When there are two cats living in a house, the people living there usually like one of the cats a lot and the other much less.
* * *
I mostly remember the drugs. Painkillers stolen from Cory’s dad who was on hospice, dying of brain cancer. Weed from Jason, or Terry’s cousin’s friend in California—ounces weighed on digital scales, sacked and sold to kids on campus, smoked out of bongs, bowls, and blunts. Lean from doctors when our throats got sore, throwing up while driving past a cop car after drinking eight ounces in an hour. Adderall from that obese girl on campus, or my friends from back home who practically gave the stuff to me. Vyvanse from Sammy, whose doctor prescribed him 90 a month, or that kid in the dorms who sold beer to underage kids. Xanax from Tiffany, until she moved to China, or Blake who sold the yellow four milligram bars in bulk, shipped from India. LSD, staying up for three days straight and losing my shit until Kara showed up with some Klonopin, marching around campus at 4 AM thinking this is my town and I fucking own this campus, peeing my initials (JC) onto the side of a church.
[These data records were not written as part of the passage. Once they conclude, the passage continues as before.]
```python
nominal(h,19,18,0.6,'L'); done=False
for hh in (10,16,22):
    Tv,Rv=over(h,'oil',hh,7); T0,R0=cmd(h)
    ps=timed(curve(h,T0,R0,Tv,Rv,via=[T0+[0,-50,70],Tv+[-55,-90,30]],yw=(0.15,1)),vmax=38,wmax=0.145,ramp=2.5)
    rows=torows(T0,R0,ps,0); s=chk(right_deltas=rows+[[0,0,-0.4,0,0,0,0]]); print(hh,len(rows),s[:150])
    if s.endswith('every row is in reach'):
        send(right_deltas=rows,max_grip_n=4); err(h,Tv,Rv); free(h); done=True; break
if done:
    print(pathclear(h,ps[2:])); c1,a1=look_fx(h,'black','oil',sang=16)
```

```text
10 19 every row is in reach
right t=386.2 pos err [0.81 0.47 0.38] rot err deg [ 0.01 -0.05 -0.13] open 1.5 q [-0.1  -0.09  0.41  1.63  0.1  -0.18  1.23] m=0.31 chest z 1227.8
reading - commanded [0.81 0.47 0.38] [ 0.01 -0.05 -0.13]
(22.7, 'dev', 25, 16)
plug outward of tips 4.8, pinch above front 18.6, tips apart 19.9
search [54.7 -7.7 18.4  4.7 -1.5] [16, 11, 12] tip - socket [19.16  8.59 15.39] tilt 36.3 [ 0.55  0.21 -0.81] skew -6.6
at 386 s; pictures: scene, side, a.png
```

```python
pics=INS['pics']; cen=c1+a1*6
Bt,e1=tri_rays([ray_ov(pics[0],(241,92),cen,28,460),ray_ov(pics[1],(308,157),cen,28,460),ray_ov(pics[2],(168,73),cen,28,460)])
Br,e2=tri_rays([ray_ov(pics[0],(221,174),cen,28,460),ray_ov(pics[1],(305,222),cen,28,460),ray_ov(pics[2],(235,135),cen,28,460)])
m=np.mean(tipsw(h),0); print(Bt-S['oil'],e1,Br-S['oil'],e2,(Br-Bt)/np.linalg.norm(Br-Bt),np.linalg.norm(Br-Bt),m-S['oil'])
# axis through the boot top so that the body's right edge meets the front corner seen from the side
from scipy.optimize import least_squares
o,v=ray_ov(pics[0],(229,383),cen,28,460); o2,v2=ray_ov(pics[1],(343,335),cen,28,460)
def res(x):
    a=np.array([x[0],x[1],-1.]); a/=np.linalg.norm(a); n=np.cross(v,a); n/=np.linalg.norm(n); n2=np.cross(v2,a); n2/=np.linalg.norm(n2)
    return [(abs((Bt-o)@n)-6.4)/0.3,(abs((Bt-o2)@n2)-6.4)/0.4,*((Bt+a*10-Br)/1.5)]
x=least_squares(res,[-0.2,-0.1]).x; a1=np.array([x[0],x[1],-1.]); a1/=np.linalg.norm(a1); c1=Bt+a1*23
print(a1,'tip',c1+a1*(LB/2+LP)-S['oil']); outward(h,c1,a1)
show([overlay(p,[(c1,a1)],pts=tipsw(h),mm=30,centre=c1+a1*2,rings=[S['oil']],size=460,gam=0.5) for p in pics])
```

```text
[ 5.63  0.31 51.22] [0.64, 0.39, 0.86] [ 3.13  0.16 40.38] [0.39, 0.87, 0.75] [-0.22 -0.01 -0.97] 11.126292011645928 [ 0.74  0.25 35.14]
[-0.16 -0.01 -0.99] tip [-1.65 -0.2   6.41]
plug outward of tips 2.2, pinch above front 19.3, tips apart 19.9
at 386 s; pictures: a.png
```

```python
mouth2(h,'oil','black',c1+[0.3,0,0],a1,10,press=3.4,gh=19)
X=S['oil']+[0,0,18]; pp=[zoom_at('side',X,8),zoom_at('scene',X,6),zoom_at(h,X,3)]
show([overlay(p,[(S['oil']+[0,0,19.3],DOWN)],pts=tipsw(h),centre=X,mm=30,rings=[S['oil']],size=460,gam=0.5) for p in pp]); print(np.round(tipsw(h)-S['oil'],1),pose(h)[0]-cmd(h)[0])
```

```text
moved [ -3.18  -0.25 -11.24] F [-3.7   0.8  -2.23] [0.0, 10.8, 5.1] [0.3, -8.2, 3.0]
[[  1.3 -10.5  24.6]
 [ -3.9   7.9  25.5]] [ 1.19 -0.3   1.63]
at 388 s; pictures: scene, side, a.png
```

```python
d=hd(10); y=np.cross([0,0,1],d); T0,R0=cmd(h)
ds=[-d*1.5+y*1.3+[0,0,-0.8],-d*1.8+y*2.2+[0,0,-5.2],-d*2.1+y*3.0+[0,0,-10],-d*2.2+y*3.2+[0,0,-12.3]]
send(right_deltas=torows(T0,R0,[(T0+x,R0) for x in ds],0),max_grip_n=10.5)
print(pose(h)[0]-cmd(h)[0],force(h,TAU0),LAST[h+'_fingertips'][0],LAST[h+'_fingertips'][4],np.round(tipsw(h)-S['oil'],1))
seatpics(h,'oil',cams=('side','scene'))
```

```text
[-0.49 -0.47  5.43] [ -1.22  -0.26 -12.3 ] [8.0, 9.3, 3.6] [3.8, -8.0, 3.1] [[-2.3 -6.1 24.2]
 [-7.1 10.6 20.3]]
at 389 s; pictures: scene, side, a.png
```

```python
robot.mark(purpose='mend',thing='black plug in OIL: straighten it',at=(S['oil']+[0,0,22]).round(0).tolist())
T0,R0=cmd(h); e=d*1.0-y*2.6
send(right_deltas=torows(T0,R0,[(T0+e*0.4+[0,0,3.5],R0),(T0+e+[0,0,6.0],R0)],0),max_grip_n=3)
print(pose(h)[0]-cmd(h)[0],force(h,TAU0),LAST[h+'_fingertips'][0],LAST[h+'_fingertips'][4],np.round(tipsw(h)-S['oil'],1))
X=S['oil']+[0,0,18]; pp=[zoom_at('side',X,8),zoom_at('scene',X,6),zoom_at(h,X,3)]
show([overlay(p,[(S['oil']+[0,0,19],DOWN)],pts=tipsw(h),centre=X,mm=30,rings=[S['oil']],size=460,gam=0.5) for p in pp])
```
I remember the junkies. The way their words seemed to slide from their slanted mouths, slimy and slurred or coughed up and short. The way their legs bounced anxiously as they waited—always waited—for Jason to come through with Opana or oxy or heroin or whatever they could find that day. The way their zombie-like eyes shone through eyelids like slits, pupils small as pins. The way they scratched their skin obsessively, like there was something underneath it.
The way I too eventually spoke from the side of my mouth, tapped my foot to that haunting, inaudible rhythm, hung pictures of past with the pins of my eyeballs, scratched unendingly at that incessant, incurable itch.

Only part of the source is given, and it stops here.